Offsite, the THTR radioactive release to the atmosphere went unnoticed due to the overlap with the radioactive fallout passing over Germany from the Chernobyl disaster in Ukraine that occurred on April 26, 1986 and spread over Belarus, southern Russa, Europe, the British Isles, Scandinavia, Turkey  and beyond. However, an anonymous informant in the nuclear station’s workforce was among the first to report the accidental release. The worker further alleged there was a deliberate attempt to conceal the radioactive emissions from authorities and an already spooked public. The reactor operators further tried to conceal the radioactive release from regulatory authorities. Instead of declaring the THTR radiological emergency, the control room  attributed the radiation increase to the Chernobyl fallout. However, a subsequent report from scientists at the University of Freiburg also identified that the radioactive release signature from environmental monitoring stations also identified unusual levels of radioactive Protactinium-233 (²³³Pa) isotopes, inconsistent with fallout from the Chernobyl RBMK but a match for the THTR.

The reactor was ordered to immediately shutdown for an investigation. The power company’s deliberate effort to cover-up the THTR radioactive releases in the Chernobyl fallout destroyed the regulatory and public trust in the power company and further undermined the public trust and reliability in all of Germany’s nuclear power plants.

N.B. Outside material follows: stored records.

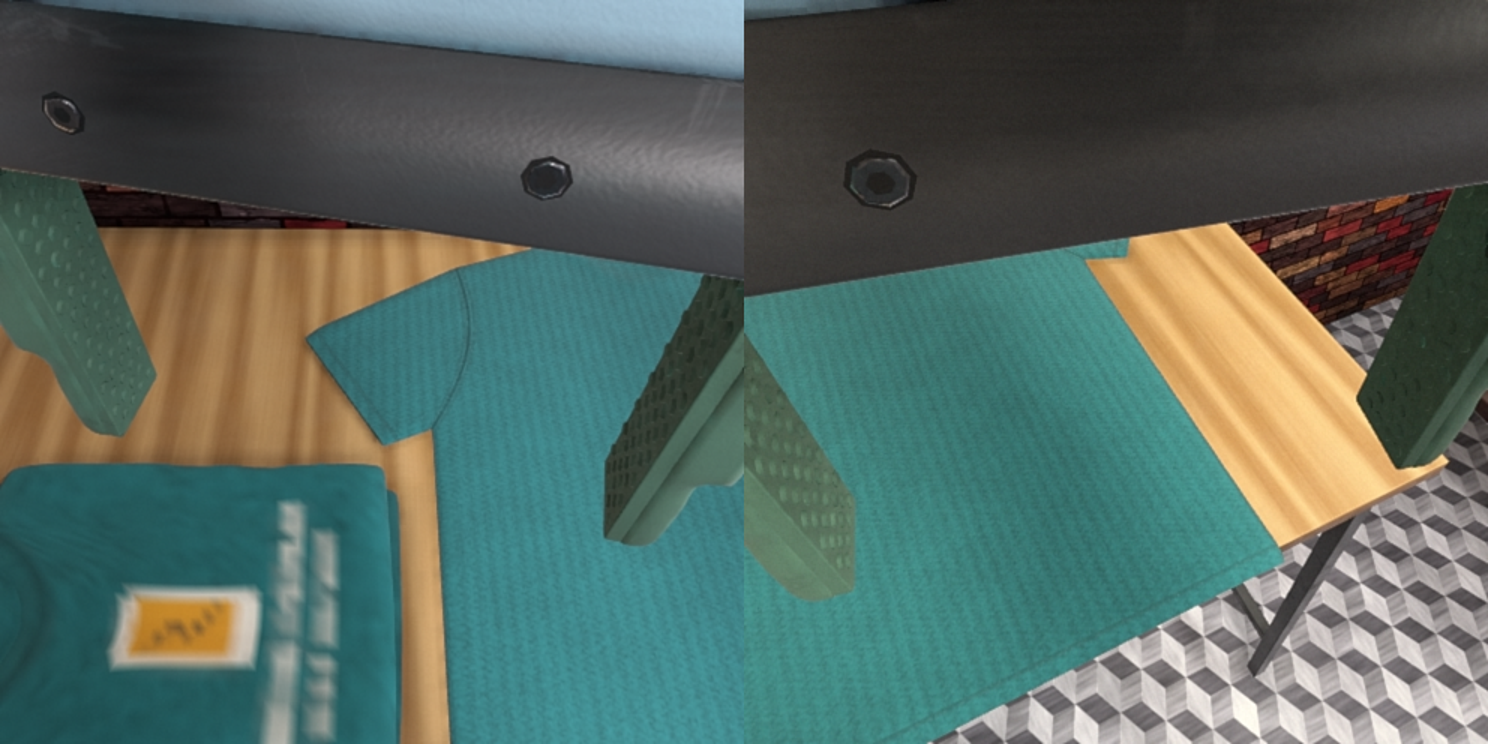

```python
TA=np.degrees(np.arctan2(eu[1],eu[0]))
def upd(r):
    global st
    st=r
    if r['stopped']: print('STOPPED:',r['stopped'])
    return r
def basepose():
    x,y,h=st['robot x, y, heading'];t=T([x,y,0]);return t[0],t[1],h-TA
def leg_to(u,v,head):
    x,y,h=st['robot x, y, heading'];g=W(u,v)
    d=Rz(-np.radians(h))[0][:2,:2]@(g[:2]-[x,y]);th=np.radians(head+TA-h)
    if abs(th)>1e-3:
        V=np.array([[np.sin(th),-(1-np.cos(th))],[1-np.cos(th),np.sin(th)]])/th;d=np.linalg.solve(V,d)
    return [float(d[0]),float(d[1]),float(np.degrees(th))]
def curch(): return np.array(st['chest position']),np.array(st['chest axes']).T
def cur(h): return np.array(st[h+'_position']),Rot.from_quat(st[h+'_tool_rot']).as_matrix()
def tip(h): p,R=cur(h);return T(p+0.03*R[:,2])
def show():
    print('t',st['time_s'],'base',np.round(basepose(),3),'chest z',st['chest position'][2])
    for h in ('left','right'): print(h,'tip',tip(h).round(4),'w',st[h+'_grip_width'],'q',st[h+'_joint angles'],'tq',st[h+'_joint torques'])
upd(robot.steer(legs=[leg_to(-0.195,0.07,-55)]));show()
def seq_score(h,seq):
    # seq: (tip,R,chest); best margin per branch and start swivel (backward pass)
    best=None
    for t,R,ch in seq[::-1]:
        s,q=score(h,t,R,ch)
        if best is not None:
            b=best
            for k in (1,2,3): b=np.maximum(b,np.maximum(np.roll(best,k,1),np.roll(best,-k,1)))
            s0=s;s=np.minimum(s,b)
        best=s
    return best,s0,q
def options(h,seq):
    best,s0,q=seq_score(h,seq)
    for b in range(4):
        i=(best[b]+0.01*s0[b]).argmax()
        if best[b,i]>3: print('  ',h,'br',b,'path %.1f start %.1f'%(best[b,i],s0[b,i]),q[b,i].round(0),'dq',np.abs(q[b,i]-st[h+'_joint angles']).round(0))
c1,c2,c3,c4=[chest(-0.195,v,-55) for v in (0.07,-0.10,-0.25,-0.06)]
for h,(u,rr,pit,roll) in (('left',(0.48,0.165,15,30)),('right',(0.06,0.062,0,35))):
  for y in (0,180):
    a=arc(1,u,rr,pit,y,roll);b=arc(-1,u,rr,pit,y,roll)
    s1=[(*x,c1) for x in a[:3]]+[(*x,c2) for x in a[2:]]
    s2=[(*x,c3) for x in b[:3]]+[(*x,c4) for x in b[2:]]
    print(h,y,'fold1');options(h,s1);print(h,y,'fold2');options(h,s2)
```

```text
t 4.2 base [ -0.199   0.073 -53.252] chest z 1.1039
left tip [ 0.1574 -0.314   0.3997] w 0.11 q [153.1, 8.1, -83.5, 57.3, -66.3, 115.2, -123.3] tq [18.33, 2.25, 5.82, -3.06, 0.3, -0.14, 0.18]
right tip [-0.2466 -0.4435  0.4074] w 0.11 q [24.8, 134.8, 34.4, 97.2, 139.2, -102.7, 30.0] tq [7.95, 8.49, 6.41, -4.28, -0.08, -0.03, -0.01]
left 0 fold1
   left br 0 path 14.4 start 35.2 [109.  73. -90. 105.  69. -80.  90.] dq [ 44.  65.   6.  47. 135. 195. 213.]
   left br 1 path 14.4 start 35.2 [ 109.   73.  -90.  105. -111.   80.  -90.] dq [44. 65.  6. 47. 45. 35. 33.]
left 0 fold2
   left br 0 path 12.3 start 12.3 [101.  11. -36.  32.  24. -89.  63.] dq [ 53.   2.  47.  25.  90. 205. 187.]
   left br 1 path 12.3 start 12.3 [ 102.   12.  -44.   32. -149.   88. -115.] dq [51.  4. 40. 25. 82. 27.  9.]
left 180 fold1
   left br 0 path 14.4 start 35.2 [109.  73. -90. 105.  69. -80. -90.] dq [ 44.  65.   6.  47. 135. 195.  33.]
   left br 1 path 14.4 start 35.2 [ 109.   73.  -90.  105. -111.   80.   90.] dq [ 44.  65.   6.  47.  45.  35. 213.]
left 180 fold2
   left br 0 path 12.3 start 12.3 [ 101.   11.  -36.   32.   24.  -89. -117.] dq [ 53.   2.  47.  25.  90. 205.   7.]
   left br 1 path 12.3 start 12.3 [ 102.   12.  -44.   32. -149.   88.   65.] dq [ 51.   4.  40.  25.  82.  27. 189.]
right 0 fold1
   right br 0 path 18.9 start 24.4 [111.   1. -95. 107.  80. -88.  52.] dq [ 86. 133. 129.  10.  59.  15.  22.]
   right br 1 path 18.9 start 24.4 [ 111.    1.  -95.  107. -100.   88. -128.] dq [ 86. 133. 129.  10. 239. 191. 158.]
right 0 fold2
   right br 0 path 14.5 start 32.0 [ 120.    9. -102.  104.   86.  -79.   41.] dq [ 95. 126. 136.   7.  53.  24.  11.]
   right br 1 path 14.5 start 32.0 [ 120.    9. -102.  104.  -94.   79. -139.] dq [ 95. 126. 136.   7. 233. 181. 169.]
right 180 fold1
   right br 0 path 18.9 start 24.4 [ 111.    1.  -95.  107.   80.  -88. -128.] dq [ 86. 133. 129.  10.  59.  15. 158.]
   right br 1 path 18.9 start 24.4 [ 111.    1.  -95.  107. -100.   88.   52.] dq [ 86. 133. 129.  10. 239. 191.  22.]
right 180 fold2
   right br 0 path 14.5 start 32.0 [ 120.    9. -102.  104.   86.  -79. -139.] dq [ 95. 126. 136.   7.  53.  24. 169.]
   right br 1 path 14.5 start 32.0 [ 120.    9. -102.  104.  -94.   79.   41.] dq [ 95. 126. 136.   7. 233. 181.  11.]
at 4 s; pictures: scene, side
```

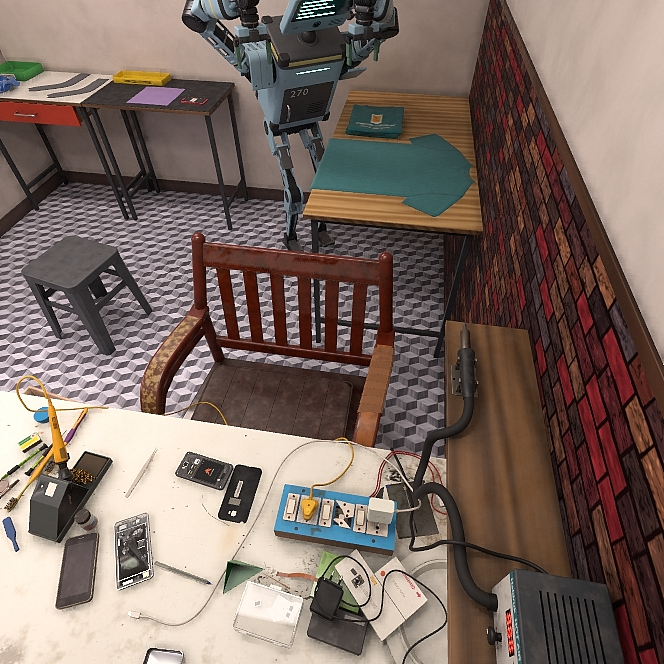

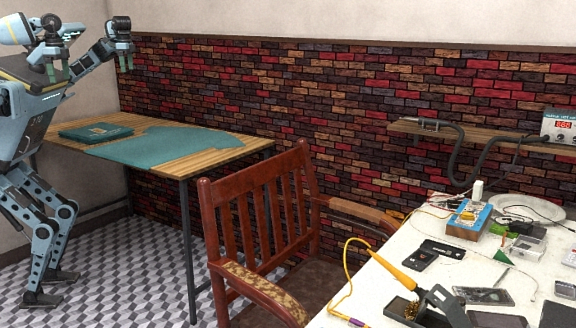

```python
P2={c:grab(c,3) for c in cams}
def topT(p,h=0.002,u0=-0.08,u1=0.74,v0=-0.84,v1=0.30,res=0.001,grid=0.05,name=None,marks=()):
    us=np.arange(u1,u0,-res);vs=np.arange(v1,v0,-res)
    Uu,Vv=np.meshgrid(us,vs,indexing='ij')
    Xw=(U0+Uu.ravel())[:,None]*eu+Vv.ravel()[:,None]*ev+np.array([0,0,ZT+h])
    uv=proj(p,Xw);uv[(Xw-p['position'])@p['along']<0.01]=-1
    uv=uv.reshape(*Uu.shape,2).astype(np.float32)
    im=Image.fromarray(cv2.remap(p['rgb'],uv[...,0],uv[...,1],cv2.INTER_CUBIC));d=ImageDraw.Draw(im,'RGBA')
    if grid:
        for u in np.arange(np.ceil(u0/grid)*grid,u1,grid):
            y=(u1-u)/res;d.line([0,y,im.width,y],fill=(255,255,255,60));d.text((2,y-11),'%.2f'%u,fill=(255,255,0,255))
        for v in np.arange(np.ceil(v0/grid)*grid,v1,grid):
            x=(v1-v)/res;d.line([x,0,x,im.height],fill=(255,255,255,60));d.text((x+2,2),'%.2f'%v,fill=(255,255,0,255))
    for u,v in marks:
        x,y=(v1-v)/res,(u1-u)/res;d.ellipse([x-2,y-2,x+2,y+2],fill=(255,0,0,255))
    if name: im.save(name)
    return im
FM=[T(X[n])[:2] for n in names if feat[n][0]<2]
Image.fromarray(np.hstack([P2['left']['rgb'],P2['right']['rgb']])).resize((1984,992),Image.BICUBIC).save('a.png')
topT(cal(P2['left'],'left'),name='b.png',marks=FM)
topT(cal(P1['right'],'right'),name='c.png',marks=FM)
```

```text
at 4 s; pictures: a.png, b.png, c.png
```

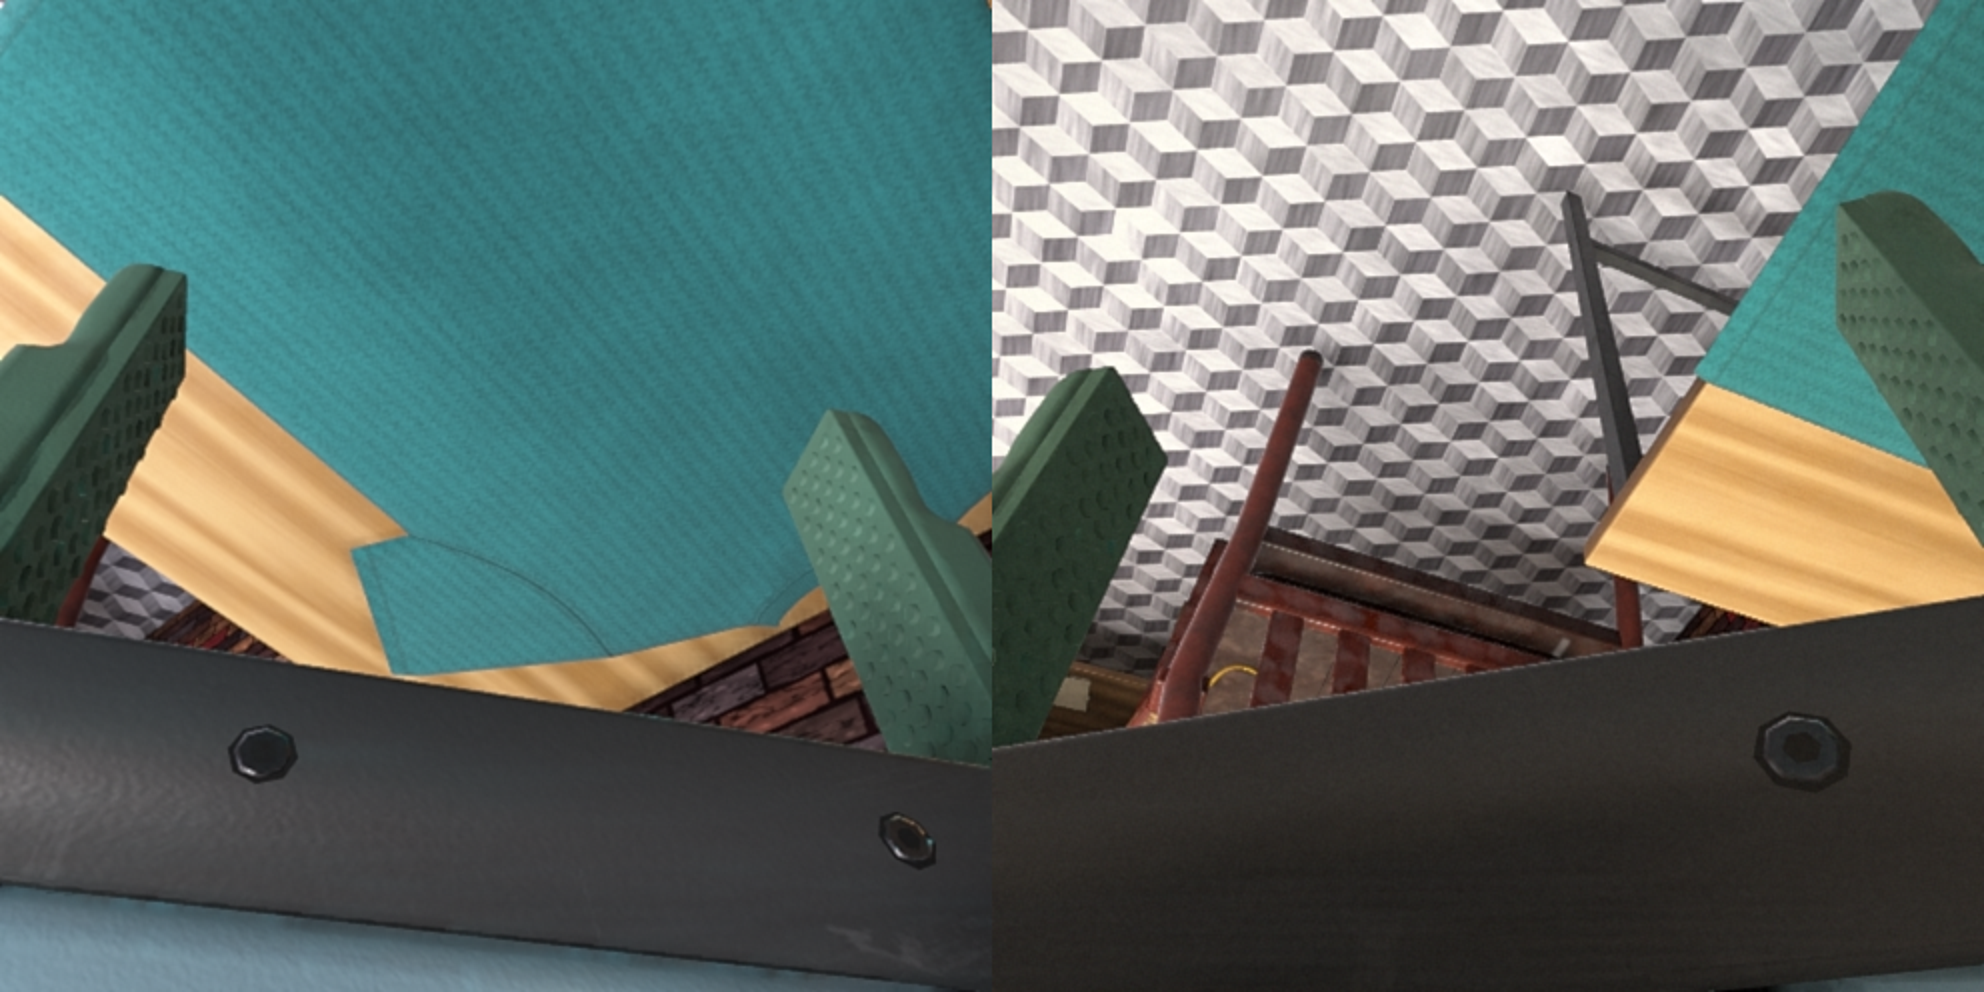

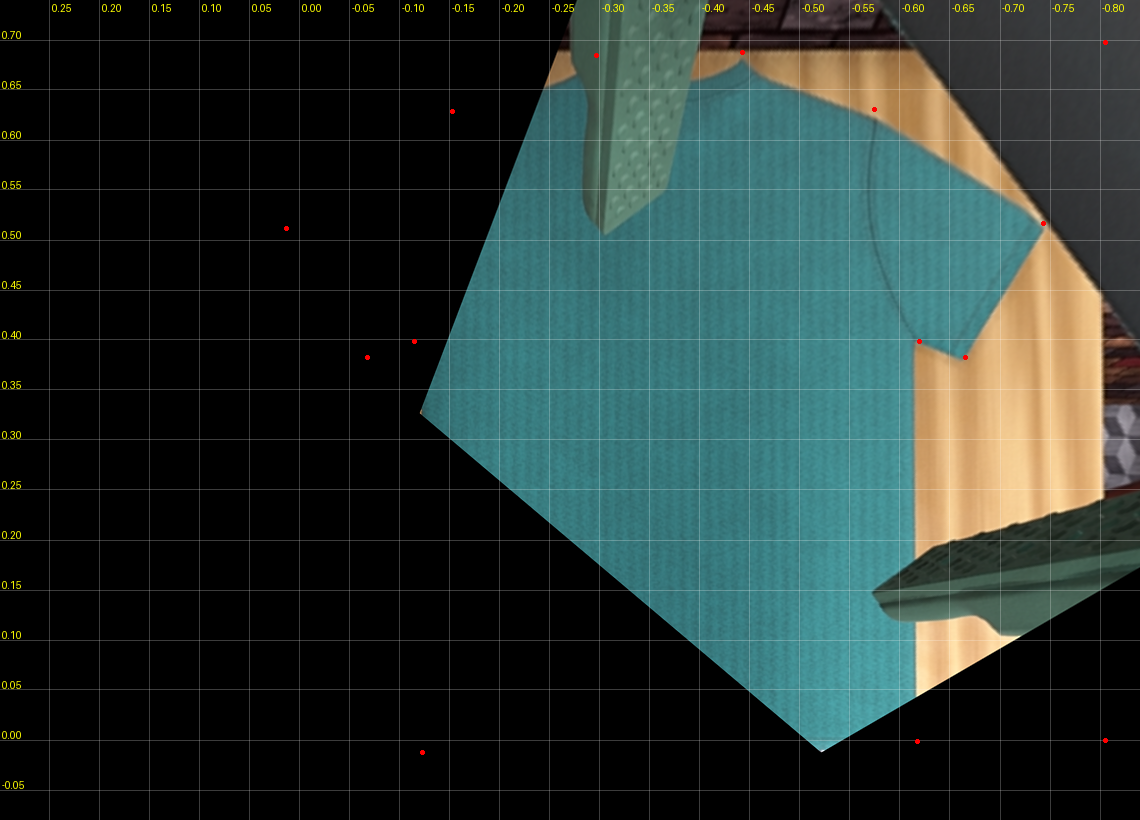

On September 1, 1989, the THTR facility was permanently shut down. The facility’s operational life spanned from 1985 to 1989, with only 423 full-load operating day equivalents. There was a total number of 80 incidents logged in over that same period.

NON-LIGHT WATER REACTOR RELIANCE ON HALEU REACTOR FUEL RAISES PROLIFERATION RISKS

The increased proliferation of the spread of nuclear weapons grade materials evolving out of  the development and global trafficking of HALEU fuel is now recognized even in small quantities of the higher enriched uranium (now up to 20% uranium-235). The spent fuel from the advanced reactors like the Xe-100 reactor would also contain fissile materials that can be used in the development of nuclear weapons.

Dr. Edwin Lyman, Union of Concerned Scientists, addressed the  reactor safety and proliferations risks  coming out of the Biden Administration and the United States participation in the COP 29 climate talks in Baku, Azerbaijan.

“The [COP29 climate talks] framework also endorses the development of new reactors that require large quantities of high-assay low-enriched uranium (HALEU), and the supply chain needed to produce and process HALEU, without acknowledging the increased nuclear proliferation and security risks posed by this material, which is likely directly usable in nuclear weapons.

“Without seriously addressing these and other safety and security risks, the framework’s promise to ‘safely and responsibly’ expand U.S. nuclear energy is nothing but false advertising.”